2) pay some child support to the maternal grandparents and keep records of such... preferably cancelled checks

3) throw some rent money to your sister while you are at it

4) pray that the maternal grandparents aren't familiar with the DHS system in their state because if they are it wouldn't be that hard to get legal custody. if they have money for a lawyer, an affadavit of approval from your wife, pictures of your "filty" home and witnesses who have seen your children running around the neighborhood unsupervised, you lose. and let me tell you as somebody who has worked for the state in that capacity, it won't be easy getting custody back.

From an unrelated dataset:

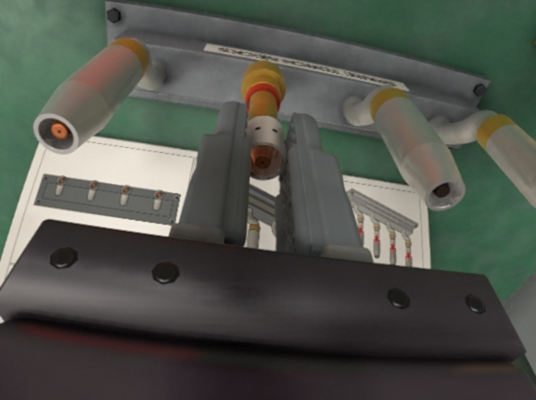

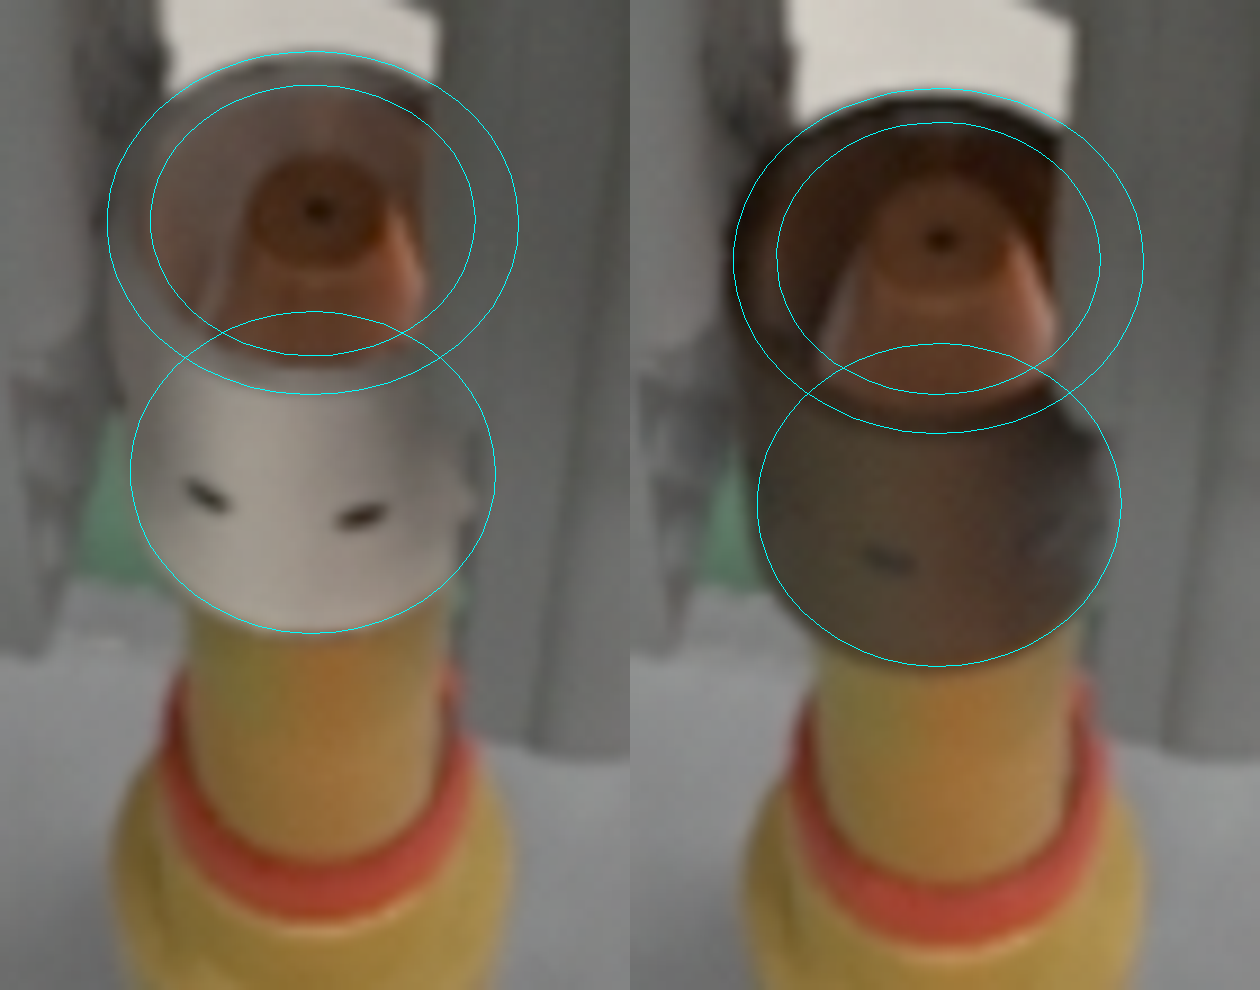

5) stop sleeping with other woman and pimping yourself out on the internet... better yet stop using the internet altogether. you don't need a forum like this. you need two or three jobs to pay child support, rent, and have enough left over for some professional assistance. you should have like zero time left over for adultfriendfinder.com

7) stop lying. your mention of a heart-to-heart talk with your wife was an absolute joke. you hid many facts from her and even admitted to pissing her off just to get a reaction out of her.
if you really want to make amends, write her snail mail and tell her you have already gotten two jobs, have a prospect for a third and are sending child support.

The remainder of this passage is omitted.